Warrior diet is like IF.

Benefits of IF could be seen to fit in with hormesis hypothesis. Going long time between meals is a mild stress.

Still open issue on whether IF really has same effects as "standard" CR (limited daily feeding). E.g. IGF-1 doesn't drop with IF. Even when effects are the same, is it result of animals not eating as much as AL due to not making up for missing calories on "down-days" when given free access to food on the "up-days". So what we might really be seeing is CR effect, not an effect of IF per se.

Masoro - U of Piza study showed CR works better than IF for lifespan and other.

Matson - IF may have some benefits via hormesis. CR may tickle hormesis, but may also be beneficial via another pathway. He suspects this may be the case.

MR - Nelson study and Masoro study showed meal frequency doesn't impact lifespan. Calories, calories, calories.

Matson doesn't think IF (without reducing calories) will have as much positive effect on lifespan as standard limited daily feeding form of CR.

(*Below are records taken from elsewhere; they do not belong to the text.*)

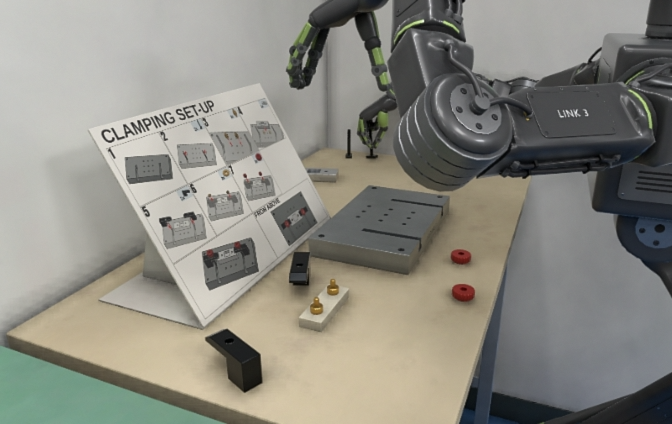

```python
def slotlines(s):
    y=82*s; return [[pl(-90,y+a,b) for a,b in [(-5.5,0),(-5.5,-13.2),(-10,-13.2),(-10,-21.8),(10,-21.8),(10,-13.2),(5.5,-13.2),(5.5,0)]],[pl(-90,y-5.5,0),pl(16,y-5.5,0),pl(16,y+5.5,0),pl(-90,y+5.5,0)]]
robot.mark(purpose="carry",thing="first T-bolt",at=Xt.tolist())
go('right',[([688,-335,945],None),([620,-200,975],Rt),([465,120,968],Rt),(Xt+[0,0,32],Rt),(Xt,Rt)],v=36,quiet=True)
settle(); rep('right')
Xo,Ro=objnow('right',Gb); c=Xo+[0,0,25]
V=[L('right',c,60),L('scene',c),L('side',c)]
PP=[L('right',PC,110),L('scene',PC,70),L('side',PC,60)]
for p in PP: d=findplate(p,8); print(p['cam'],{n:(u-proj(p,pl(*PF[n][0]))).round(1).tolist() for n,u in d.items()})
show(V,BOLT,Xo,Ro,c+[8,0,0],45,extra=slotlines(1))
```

But could help with disease, and that is purpose of pilot study - see if IF can help improve health.

What about kids who don't eat breakfast having poorer cognitive performance? Usually done very short term - skip one breakfast and measure kid's cognitive performance. Makes such studies suspect.

He's not sure of significance of slight increase in IGF-1 as a result of IF, which contrasts starkly with standard CR, which dramatically reduces IGF-1.

Interestingly, IGF-1 is generally good for the brain, but may be bad when it comes to aging.